Au-delà de cela, il faut se demander : à quel drapeau les Israéliens pensent-ils que les Palestiniens doivent s’identifier ? Les millions de Palestiniens qui vivent sous l’occupation israélienne ont-ils été invités à devenir des citoyens égaux d’Israël et à brandir son drapeau ? Le président des États-Unis, Joe Biden, a déclaré que les événements survenus lors des funérailles devaient faire l’objet d’une enquête, les responsables du gouvernement américain se sont dits choqués et les législateurs démocrates ont condamné ces événements.

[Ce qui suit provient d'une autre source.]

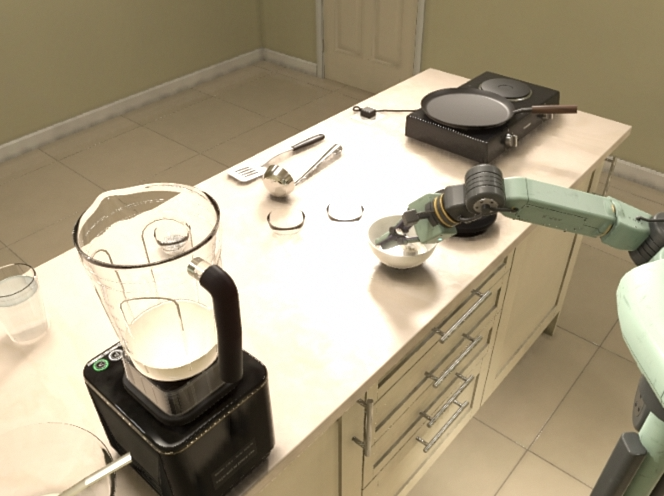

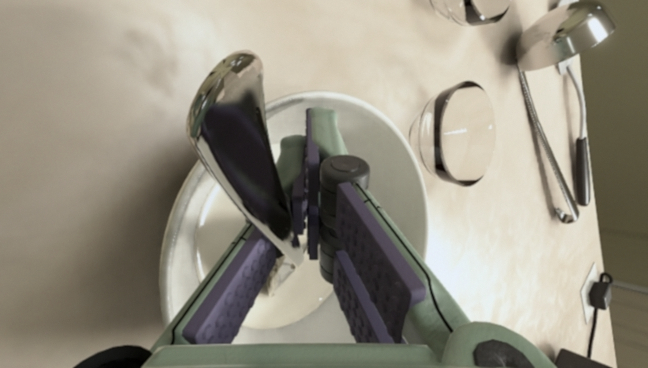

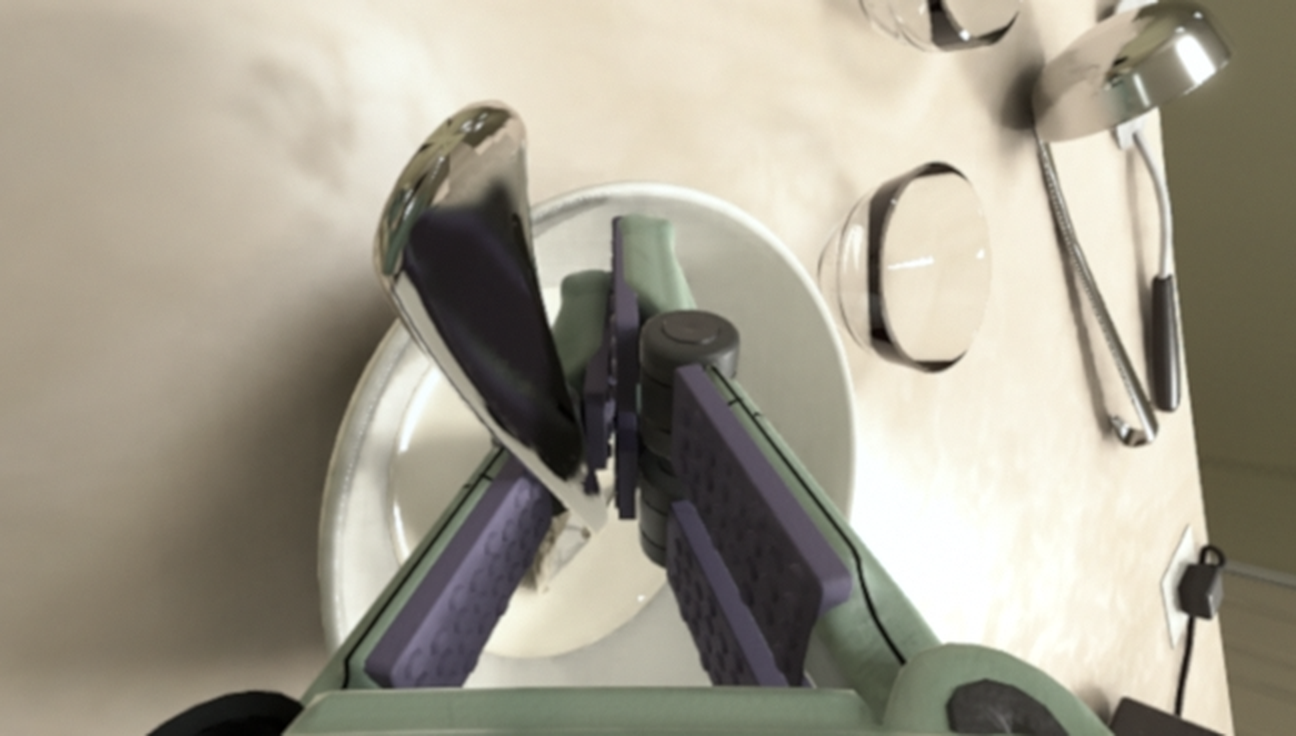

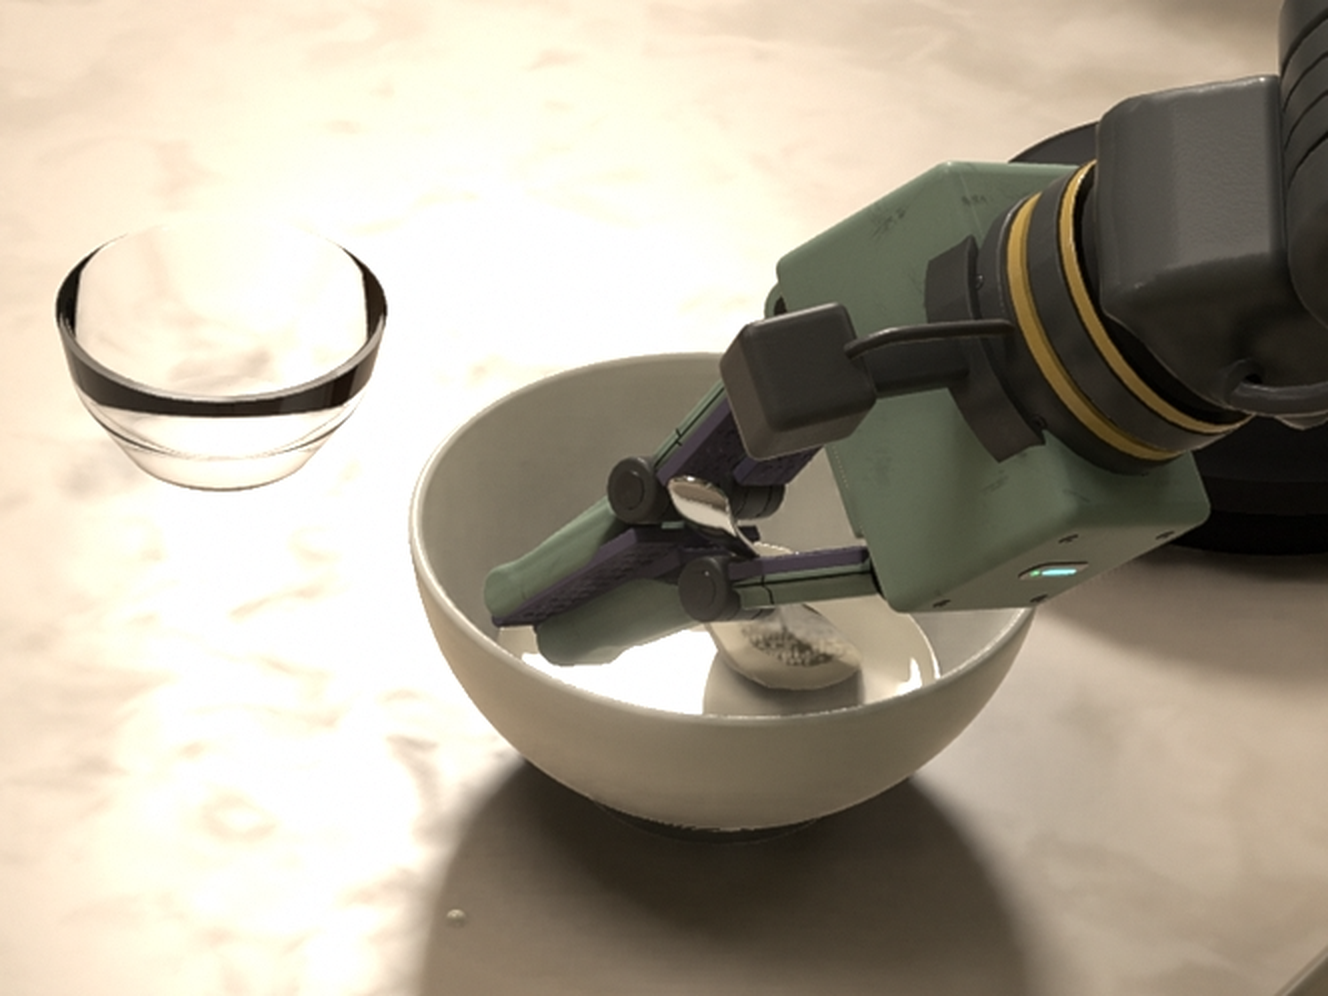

Des condamnations ont également eu lieu en Israël, et le commissaire de police Kobi Shabtai, ainsi que le ministre de la sécurité publique Omer Bar-Lev, ont ordonné samedi une enquête sur la conduite de la police pendant les funérailles. Espérons que l’enquête ne se terminera pas par des déclarations vides et des réprimandes sans valeur. Pour changer le comportement imprudent et violent de la police dans les rues de Jérusalem, les responsables doivent être identifiés et remplacés.